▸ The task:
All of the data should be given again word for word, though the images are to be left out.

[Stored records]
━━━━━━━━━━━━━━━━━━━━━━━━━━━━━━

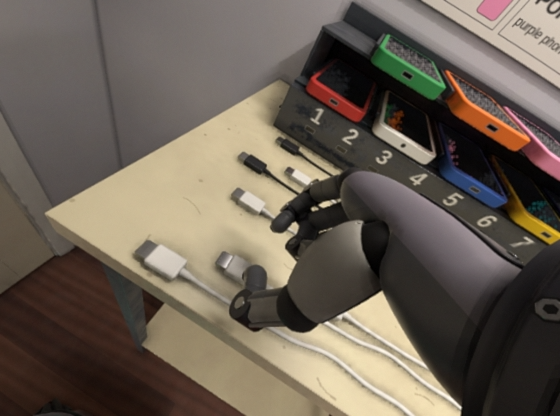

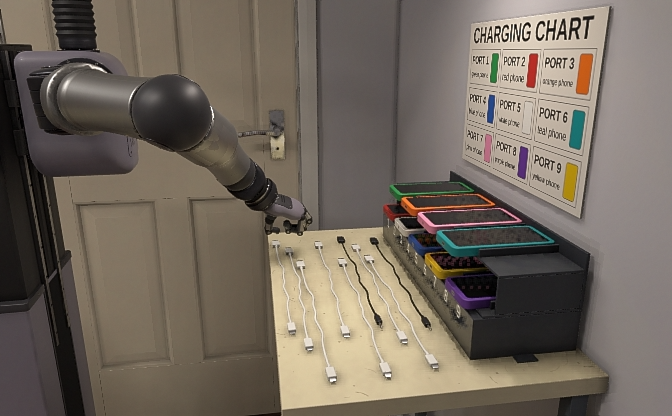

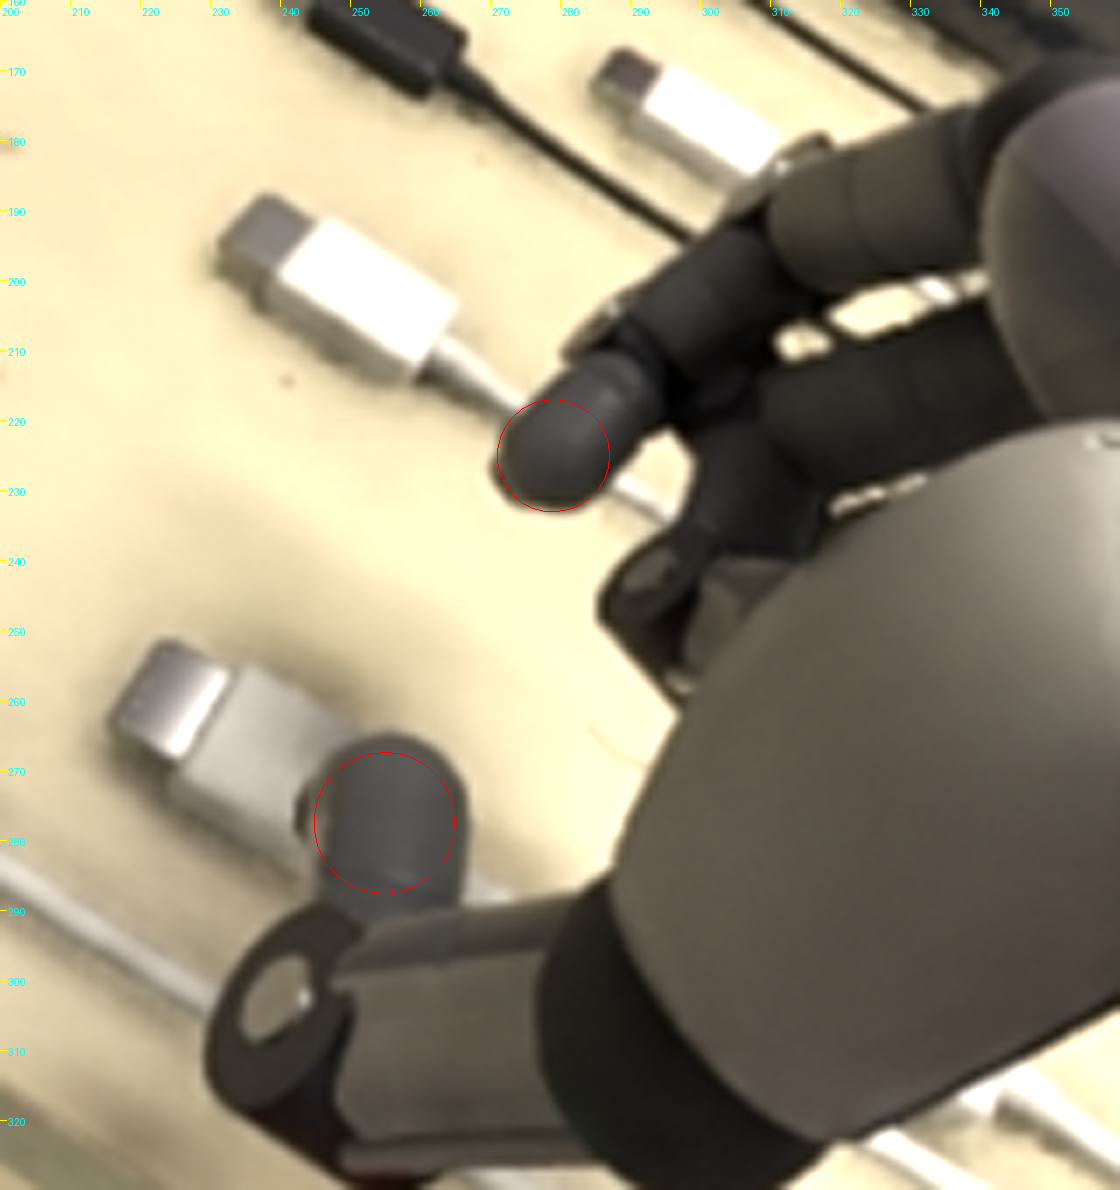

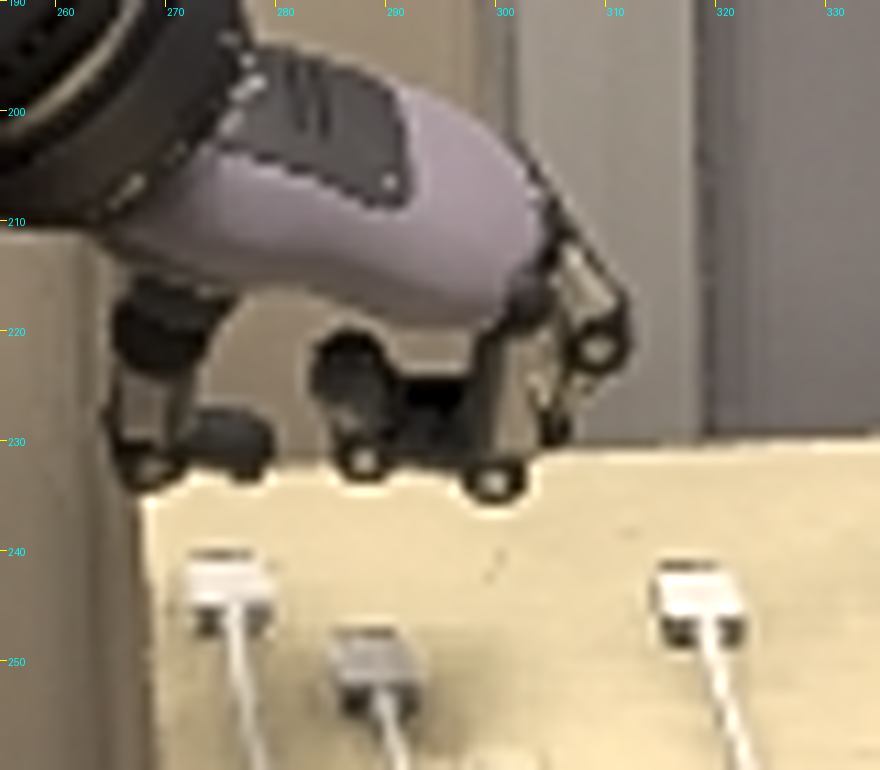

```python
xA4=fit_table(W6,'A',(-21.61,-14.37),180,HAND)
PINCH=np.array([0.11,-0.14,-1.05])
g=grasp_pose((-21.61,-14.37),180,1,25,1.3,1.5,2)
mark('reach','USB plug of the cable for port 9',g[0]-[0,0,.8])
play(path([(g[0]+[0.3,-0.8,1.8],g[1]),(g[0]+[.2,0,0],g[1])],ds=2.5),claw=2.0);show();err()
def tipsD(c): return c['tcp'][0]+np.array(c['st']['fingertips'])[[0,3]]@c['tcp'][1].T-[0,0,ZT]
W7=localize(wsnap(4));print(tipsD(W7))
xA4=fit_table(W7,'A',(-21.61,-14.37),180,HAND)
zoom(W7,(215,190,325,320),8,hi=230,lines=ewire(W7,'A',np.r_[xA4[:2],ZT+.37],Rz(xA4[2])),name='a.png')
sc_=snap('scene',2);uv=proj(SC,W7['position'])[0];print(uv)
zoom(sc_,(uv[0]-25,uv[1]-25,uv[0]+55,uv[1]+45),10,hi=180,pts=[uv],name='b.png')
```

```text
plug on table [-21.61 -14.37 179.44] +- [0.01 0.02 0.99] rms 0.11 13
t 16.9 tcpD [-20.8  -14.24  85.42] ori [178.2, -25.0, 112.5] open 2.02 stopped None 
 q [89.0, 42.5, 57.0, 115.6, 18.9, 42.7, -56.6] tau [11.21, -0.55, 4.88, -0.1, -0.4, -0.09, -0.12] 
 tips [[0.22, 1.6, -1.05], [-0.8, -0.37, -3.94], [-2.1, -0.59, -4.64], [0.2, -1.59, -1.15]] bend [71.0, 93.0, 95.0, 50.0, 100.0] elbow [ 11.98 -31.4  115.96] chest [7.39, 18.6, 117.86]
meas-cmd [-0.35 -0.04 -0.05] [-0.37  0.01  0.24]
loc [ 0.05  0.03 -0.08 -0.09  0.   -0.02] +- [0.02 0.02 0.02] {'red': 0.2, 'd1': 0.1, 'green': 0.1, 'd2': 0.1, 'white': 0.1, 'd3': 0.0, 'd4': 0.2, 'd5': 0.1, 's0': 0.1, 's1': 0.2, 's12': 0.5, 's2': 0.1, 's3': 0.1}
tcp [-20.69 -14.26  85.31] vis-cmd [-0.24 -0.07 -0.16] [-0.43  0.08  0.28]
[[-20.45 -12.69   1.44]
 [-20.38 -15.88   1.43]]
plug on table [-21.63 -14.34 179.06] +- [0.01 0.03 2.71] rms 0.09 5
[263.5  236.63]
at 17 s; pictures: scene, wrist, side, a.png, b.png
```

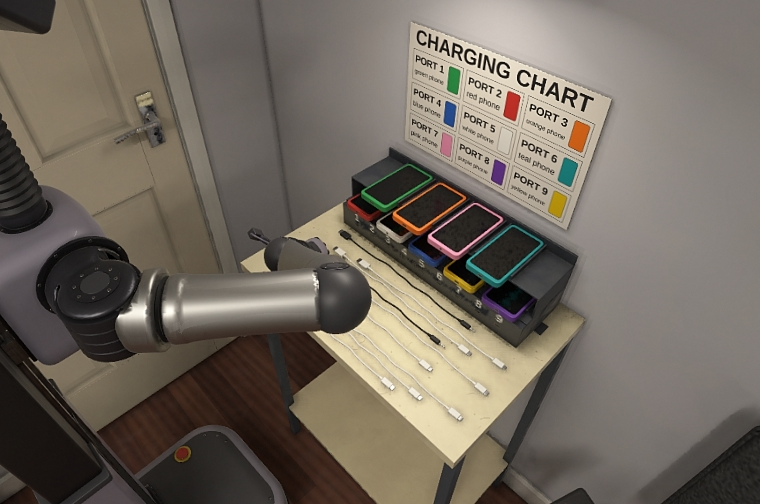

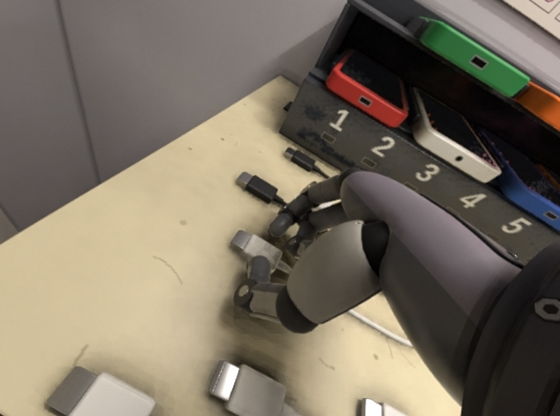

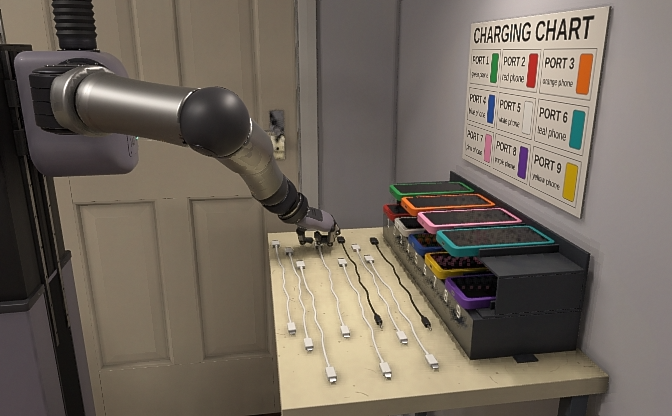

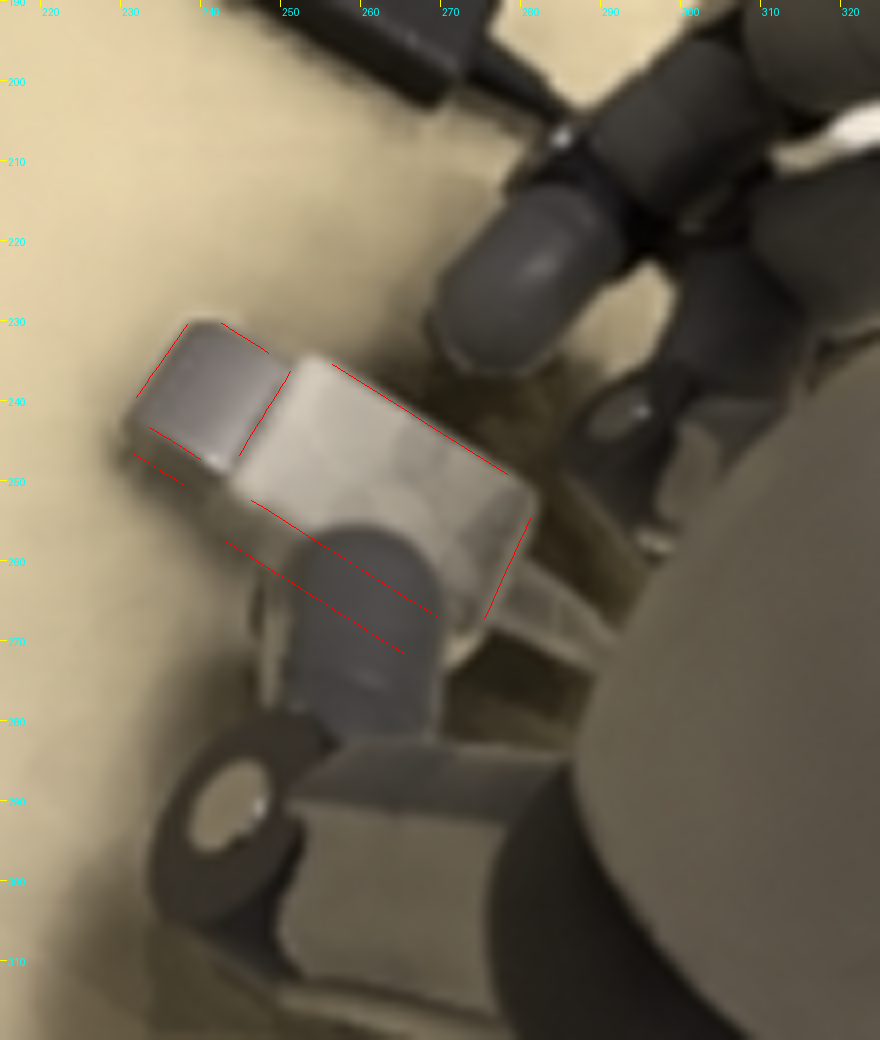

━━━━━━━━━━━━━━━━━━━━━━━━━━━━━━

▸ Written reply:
```python
xA4=fit_table(W6,'A',(-21.61,-14.37),180,HAND)
PINCH=np.array([0.11,-0.14,-1.05])
g=grasp_pose((-21.61,-14.37),180,1,25,1.3,1.5,2)
mark('reach','USB plug of the cable for port 9',g[0]-[0,0,.8])
play(path([(g[0]+[0.3,-0.8,1.8],g[1]),(g[0]+[.2,0,0],g[1])],ds=2.5),claw=2.0);show();err()
def tipsD(c): return c['tcp'][0]+np.array(c['st']['fingertips'])[[0,3]]@c['tcp'][1].T-[0,0,ZT]
W7=localize(wsnap(4));print(tipsD(W7))
xA4=fit_table(W7,'A',(-21.61,-14.37),180,HAND)
zoom(W7,(215,190,325,320),8,hi=230,lines=ewire(W7,'A',np.r_[xA4[:2],ZT+.37],Rz(xA4[2])),name='a.png')
sc_=snap('scene',2);uv=proj(SC,W7['position'])[0];print(uv)
zoom(sc_,(uv[0]-25,uv[1]-25,uv[0]+55,uv[1]+45),10,hi=180,pts=[uv],name='b.png')
```

```text
plug on table [-21.61 -14.37 179.44] +- [0.01 0.02 0.99] rms 0.11 13
t 16.9 tcpD [-20.8  -14.24  85.42] ori [178.2, -25.0, 112.5] open 2.02 stopped None 
 q [89.0, 42.5, 57.0, 115.6, 18.9, 42.7, -56.6] tau [11.21, -0.55, 4.88, -0.1, -0.4, -0.09, -0.12] 
 tips [[0.22, 1.6, -1.05], [-0.8, -0.37, -3.94], [-2.1, -0.59, -4.64], [0.2, -1.59, -1.15]] bend [71.0, 93.0, 95.0, 50.0, 100.0] elbow [ 11.98 -31.4  115.96] chest [7.39, 18.6, 117.86]
meas-cmd [-0.35 -0.04 -0.05] [-0.37  0.01  0.24]
loc [ 0.05  0.03 -0.08 -0.09  0.   -0.02] +- [0.02 0.02 0.02] {'red': 0.2, 'd1': 0.1, 'green': 0.1, 'd2': 0.1, 'white': 0.1, 'd3': 0.0, 'd4': 0.2, 'd5': 0.1, 's0': 0.1, 's1': 0.2, 's12': 0.5, 's2': 0.1, 's3': 0.1}
tcp [-20.69 -14.26  85.31] vis-cmd [-0.24 -0.07 -0.16] [-0.43  0.08  0.28]
[[-20.45 -12.69   1.44]
 [-20.38 -15.88   1.43]]
plug on table [-21.63 -14.34 179.06] +- [0.01 0.03 2.71] rms 0.09 5
[263.5  236.63]
at 17 s; pictures: scene, wrist, side, a.png, b.png
```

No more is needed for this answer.